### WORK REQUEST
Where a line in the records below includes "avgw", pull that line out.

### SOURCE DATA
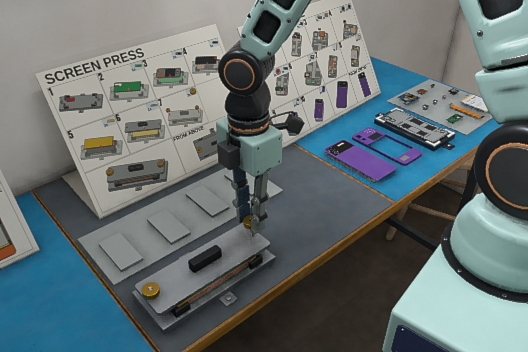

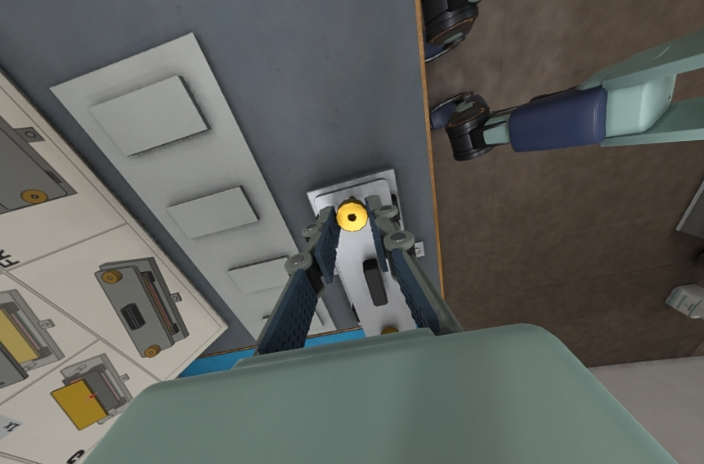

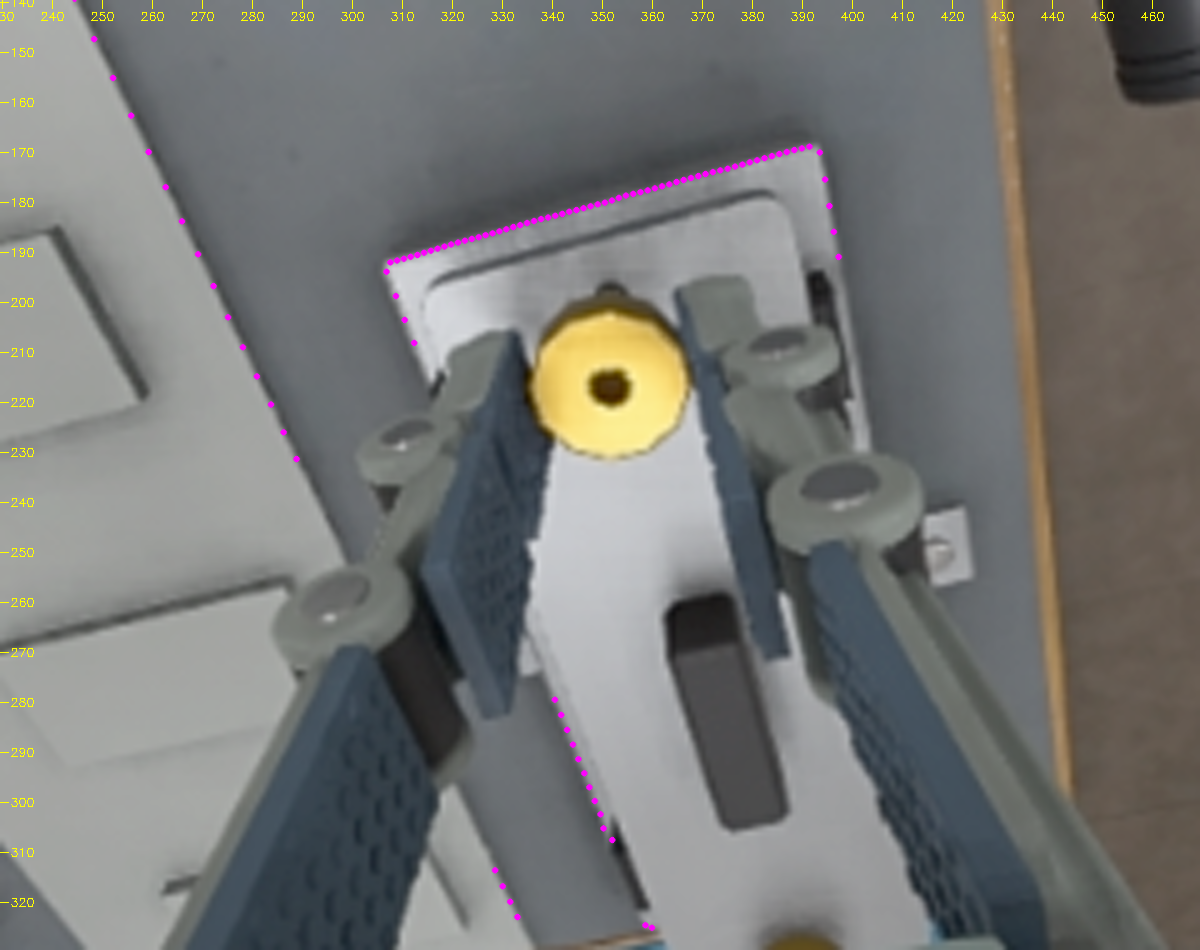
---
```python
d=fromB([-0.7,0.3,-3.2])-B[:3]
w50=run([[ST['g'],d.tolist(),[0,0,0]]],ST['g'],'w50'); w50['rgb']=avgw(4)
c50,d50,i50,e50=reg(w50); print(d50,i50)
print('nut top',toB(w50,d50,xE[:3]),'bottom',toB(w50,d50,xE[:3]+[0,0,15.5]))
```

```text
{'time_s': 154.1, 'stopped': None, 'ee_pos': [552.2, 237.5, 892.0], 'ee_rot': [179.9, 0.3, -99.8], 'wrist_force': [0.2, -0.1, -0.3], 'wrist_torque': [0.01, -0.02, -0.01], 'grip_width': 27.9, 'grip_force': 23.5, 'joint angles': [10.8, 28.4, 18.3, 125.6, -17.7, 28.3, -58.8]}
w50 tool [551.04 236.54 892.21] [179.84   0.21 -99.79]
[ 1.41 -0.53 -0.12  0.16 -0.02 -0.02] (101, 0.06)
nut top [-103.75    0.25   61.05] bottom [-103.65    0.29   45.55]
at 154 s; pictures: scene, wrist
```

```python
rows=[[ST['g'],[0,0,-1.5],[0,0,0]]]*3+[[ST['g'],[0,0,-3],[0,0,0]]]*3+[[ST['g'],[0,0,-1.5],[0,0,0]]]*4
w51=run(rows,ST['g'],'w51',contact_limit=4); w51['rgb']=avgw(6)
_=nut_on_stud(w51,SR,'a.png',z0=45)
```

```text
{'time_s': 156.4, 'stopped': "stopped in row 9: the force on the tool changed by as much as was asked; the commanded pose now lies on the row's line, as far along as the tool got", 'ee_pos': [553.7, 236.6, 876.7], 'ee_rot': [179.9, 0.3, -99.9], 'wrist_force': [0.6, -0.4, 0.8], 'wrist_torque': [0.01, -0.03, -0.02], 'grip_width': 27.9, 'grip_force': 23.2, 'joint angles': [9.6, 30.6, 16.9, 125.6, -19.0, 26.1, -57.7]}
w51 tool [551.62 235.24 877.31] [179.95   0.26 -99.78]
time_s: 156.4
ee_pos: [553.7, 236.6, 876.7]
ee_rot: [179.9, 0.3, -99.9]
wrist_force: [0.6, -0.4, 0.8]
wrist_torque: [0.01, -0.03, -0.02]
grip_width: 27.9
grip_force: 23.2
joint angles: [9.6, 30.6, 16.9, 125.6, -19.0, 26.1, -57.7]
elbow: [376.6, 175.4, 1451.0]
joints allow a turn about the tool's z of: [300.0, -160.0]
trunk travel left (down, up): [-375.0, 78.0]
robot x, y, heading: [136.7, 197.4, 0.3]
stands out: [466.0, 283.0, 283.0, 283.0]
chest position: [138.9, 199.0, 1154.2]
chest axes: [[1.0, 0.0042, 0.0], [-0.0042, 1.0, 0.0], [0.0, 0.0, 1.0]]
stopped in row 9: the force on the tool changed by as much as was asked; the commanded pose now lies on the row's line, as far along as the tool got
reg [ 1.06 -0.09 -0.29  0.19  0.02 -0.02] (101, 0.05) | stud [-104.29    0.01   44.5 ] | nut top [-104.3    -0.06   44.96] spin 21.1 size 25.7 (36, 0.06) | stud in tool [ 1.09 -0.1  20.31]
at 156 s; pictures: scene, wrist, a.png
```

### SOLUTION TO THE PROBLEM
w50=run([[ST['g'],d.tolist(),[0,0,0]]],ST['g'],'w50'); w50['rgb']=avgw(4)
w51=run(rows,ST['g'],'w51',contact_limit=4); w51['rgb']=avgw(6)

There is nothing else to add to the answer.